May 10, 2001|By JESSICA ROCHA, Special to this newspaper

WASHINGTON (MNS) — Members of the House urged Congress on Wednesday to act on President Bush's recommendation to reinstate an expired immigration provision that would allow eligible undocumented immigrants to apply for residency without leaving the United States.

Referring to the letters Bush sent to congressional leaders last week, Rep. Luis Gutierrez, D- Ill., said he was "pleased by (Bush's) signature. … We expect the level of support (for an extension) to increase."

An estimated 200,000 people eligible to apply for residency under the law missed the April 30 deadline. From 1994 until 1998, some illegal immigrants with family legally living in the United States were eligible to apply for residency without leaving the country. The application included a fee of $1,000.

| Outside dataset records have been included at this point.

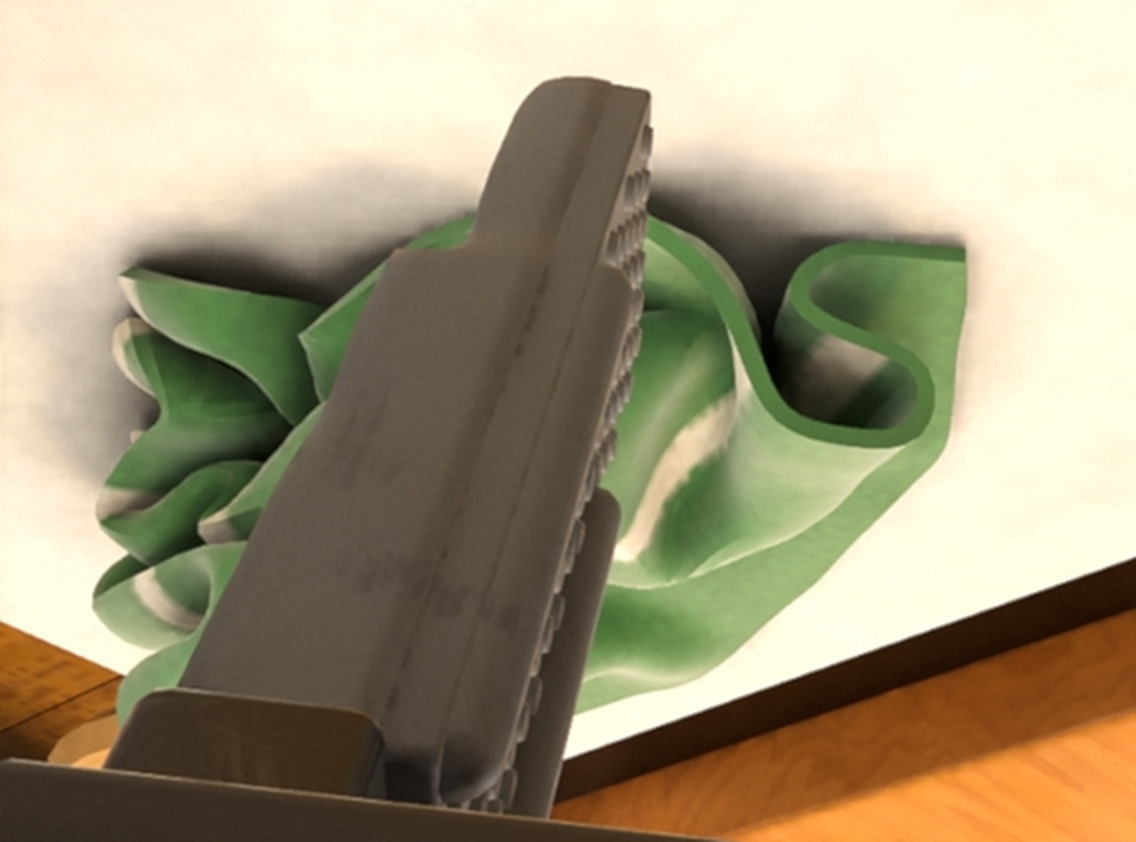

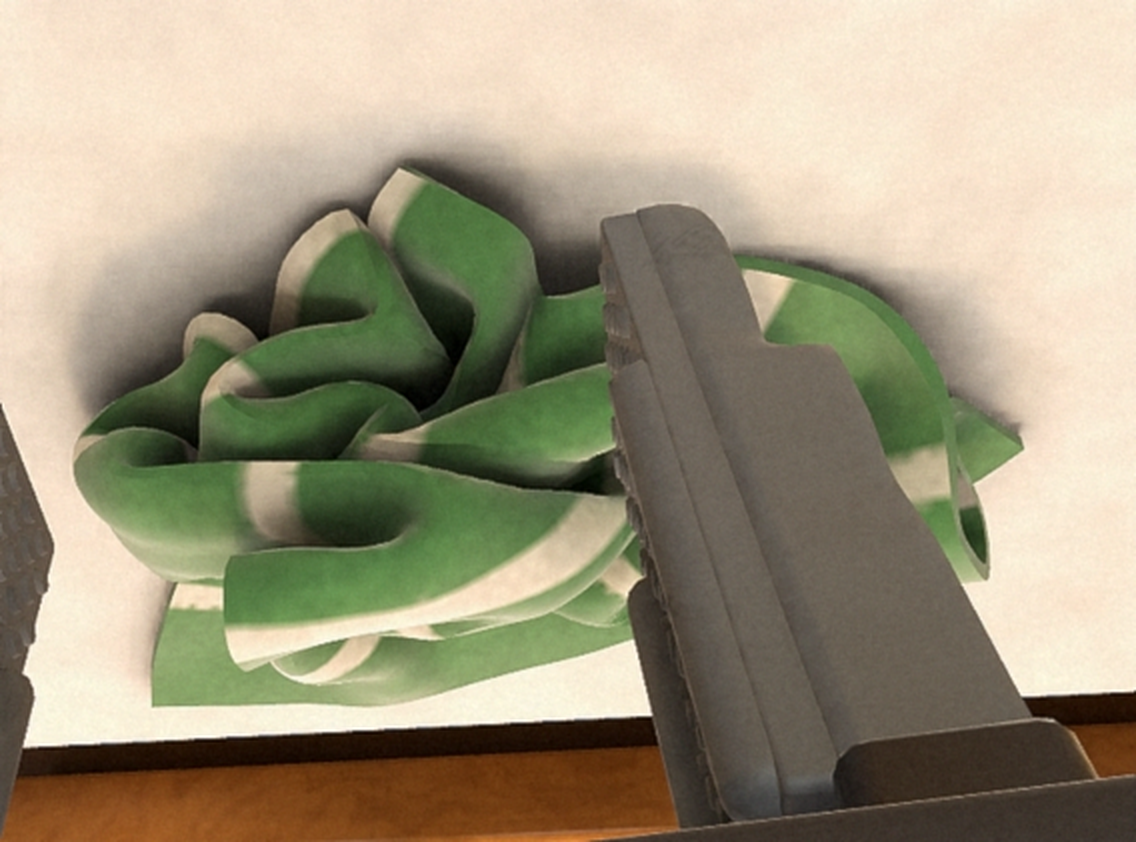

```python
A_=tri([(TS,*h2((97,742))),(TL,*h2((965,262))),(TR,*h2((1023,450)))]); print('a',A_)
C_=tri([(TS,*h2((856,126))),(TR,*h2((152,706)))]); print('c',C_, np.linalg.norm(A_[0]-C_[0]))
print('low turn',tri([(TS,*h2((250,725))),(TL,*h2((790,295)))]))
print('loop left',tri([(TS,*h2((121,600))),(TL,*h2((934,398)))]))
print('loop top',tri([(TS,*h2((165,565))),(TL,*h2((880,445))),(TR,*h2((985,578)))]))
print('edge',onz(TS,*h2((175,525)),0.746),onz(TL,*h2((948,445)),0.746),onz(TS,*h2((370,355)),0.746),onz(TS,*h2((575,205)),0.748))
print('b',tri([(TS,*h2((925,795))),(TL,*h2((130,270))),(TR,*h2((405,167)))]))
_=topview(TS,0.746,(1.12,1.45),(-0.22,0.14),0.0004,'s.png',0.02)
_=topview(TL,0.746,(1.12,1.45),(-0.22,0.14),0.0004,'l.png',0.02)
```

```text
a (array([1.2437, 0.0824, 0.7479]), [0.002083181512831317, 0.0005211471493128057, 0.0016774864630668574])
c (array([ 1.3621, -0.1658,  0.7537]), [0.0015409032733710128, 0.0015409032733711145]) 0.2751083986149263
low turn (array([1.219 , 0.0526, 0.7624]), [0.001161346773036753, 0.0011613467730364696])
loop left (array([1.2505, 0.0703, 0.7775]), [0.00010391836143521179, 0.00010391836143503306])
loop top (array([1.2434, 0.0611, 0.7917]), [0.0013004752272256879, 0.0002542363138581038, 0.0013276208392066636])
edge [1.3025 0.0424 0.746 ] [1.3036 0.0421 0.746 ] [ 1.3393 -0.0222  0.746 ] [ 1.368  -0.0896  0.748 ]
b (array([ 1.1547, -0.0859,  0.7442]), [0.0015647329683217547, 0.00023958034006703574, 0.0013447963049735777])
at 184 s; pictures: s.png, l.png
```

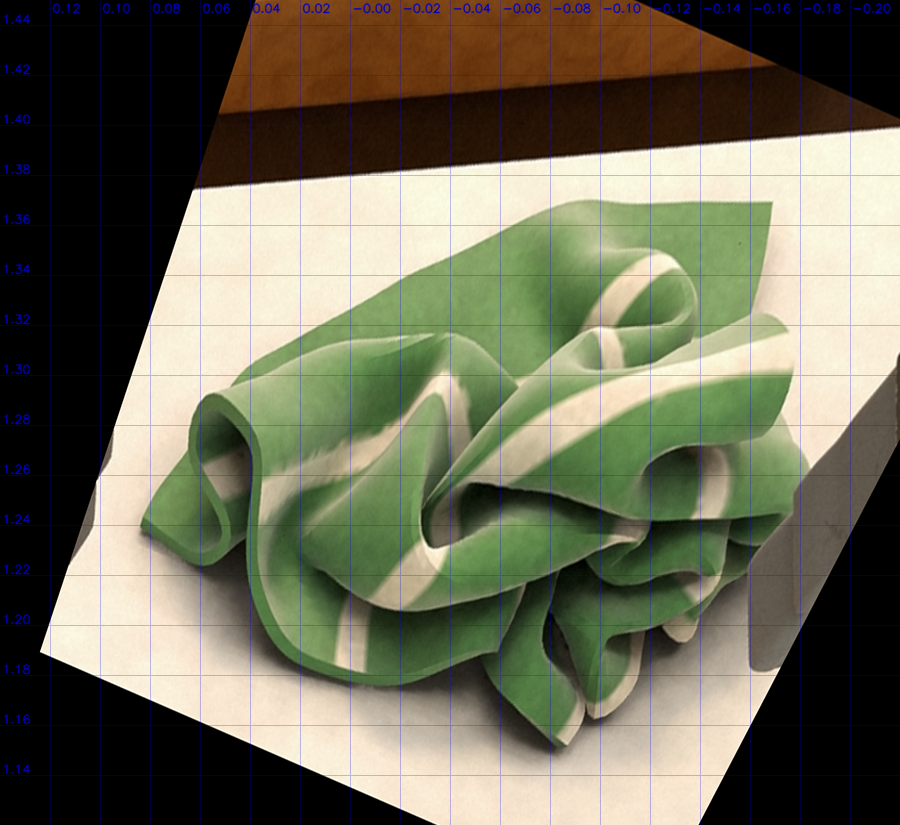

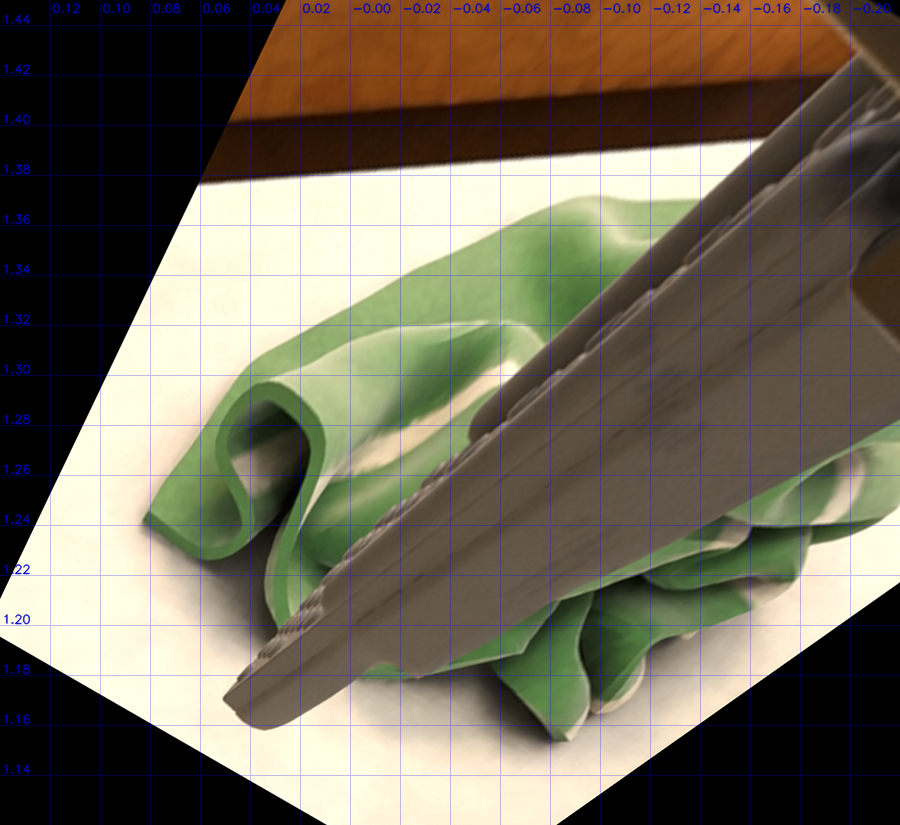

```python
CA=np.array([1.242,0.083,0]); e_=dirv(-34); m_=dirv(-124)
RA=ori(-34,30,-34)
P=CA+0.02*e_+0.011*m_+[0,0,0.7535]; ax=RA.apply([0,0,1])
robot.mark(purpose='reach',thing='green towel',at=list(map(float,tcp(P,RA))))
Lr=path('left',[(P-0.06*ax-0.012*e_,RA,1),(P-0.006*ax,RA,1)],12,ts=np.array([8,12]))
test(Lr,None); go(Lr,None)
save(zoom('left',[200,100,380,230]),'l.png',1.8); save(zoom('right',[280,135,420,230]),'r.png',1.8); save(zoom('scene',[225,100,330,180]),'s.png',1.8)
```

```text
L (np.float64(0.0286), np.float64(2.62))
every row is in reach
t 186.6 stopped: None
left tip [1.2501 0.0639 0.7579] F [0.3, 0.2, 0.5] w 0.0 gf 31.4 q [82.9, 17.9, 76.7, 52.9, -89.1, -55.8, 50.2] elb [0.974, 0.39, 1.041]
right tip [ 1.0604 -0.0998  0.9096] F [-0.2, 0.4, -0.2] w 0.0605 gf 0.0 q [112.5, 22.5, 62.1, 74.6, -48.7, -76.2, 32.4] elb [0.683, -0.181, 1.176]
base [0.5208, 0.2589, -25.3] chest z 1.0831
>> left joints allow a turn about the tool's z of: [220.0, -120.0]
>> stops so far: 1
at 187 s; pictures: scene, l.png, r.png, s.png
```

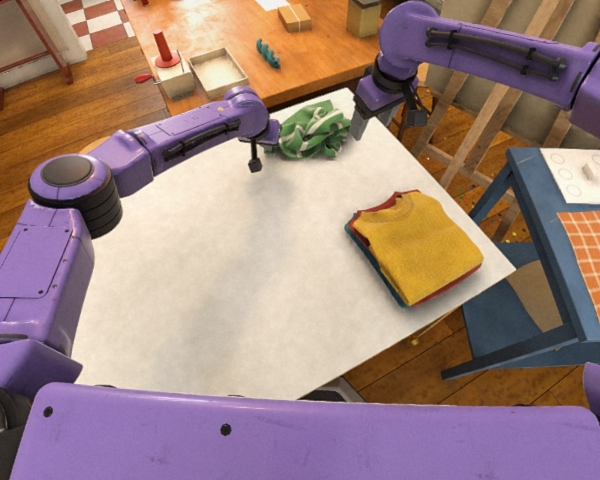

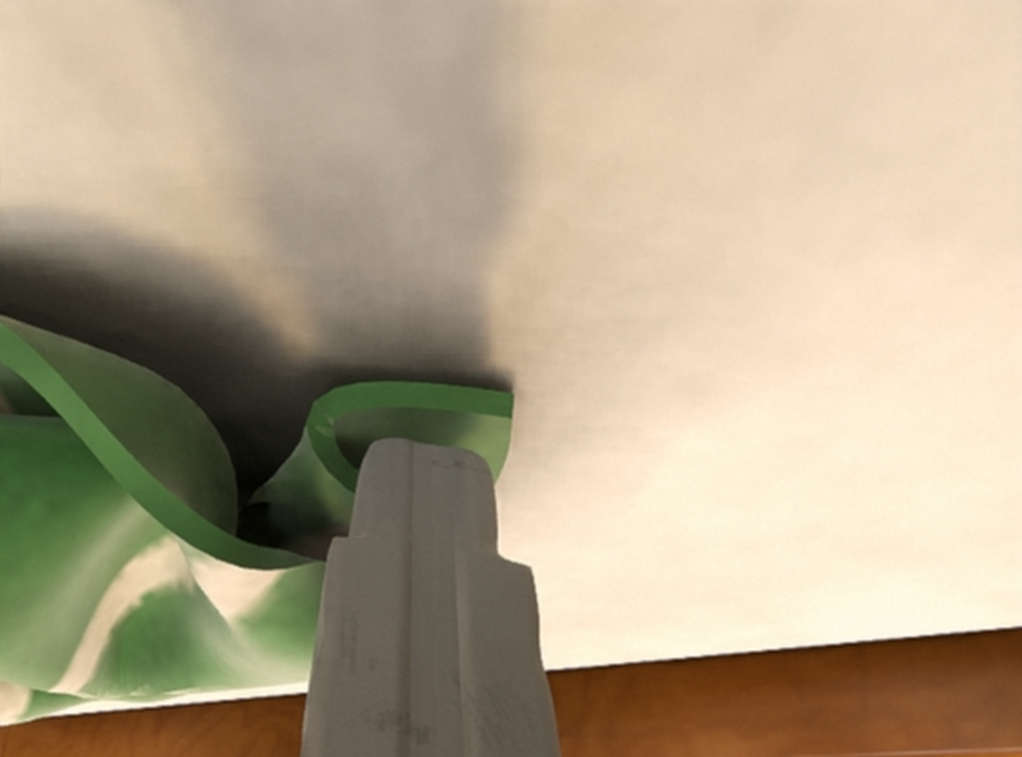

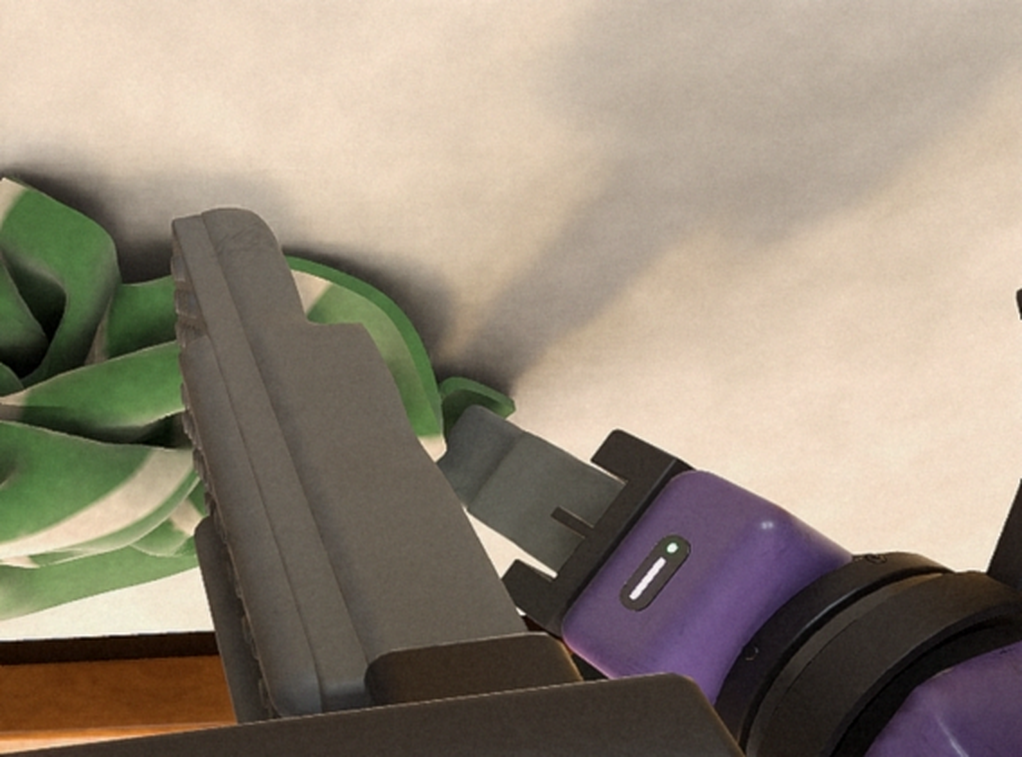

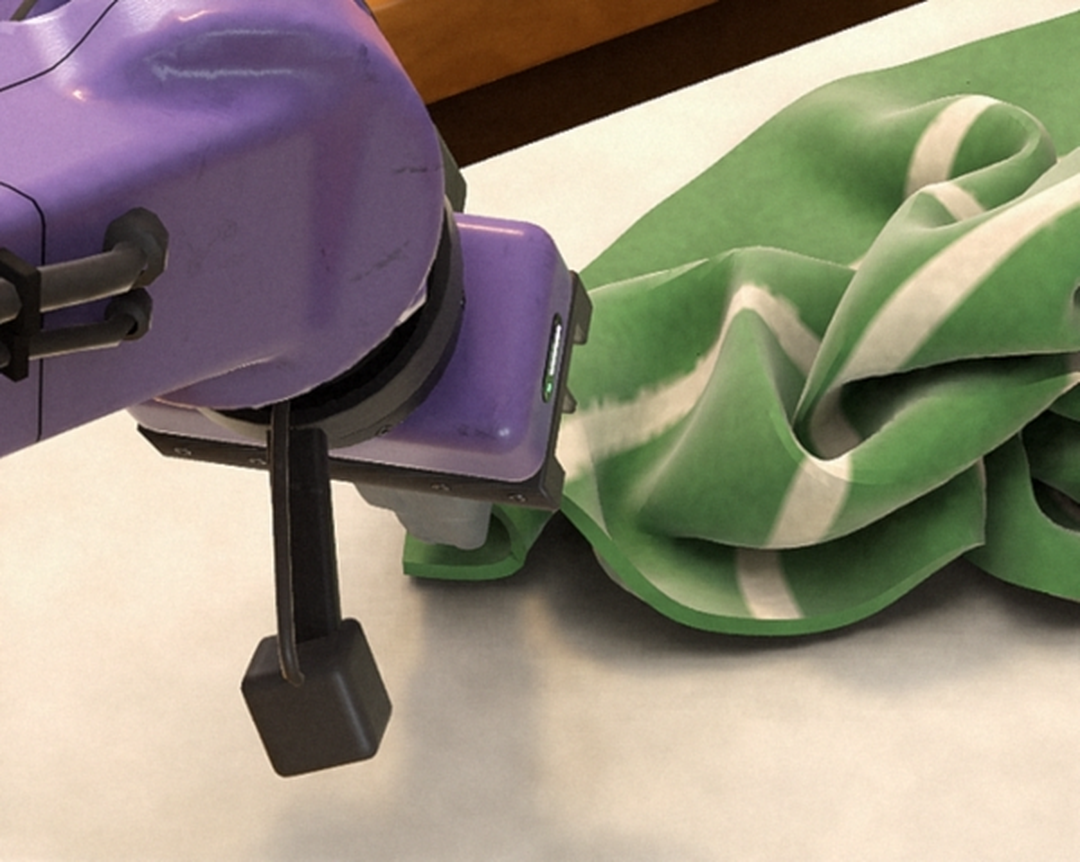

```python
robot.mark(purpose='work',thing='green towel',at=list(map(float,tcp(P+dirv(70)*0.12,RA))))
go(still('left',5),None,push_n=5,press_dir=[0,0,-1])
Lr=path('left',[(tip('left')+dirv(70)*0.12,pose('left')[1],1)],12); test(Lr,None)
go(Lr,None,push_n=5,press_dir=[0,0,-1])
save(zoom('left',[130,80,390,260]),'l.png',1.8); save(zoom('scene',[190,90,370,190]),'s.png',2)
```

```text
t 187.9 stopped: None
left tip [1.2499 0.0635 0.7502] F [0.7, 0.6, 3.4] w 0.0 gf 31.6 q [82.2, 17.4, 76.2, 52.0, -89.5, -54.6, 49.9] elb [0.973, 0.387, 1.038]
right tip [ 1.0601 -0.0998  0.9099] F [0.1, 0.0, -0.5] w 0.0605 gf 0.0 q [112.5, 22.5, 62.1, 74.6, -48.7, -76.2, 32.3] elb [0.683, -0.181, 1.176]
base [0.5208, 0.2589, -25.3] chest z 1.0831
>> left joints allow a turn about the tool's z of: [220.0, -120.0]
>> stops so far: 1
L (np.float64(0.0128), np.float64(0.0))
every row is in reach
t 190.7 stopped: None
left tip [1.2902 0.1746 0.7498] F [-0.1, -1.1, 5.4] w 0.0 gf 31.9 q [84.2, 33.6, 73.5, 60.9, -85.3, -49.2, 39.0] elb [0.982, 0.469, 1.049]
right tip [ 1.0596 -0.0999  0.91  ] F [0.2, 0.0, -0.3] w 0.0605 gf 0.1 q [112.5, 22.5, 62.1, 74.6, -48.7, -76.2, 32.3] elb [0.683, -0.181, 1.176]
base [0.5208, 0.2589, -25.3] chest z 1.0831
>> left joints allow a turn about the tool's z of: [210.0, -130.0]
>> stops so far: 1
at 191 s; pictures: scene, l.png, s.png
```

In 1996, however, a new law barred re-entry for at least three years of any individual who overstayed his or her visa. In December, Congress passed a four-month reinstatement of the provision to allow those who faced being barred from the U.S. an opportunity to stay in the country legally. The provision expired at midnight April 30. Gutierrez, along with Maryland Republican Rep. Connie Morella, introduced legislation last week to extend the provision permanently. The bill has 15 co-sponsors and is one of four introduced in the House this year that propose some type of extension.


All are being reviewed by the House Judiciary Committee.

Committee spokesman Jeff Lungren said the House would vote on a temporary extension "in the next couple of weeks," but would more than likely not recommend a permanent extension.

"I don't think anyone believes there is enough political support for a permanent extension," Lungren said, adding that Bush's letter to Congress referred simply to an "extension."

Two bills call for a six-month extension, another calls for a one-year extension, but the Judiciary Committee does not have to limit itself to those proposals. Jeanne Butterfield, executive director of the American Immigration Lawyers Association, said the probability of an extension becoming law was good, but could end up being meaningless in practice.

"The devil is in the details," said Butterfield. "They could technically pass a two-week extension."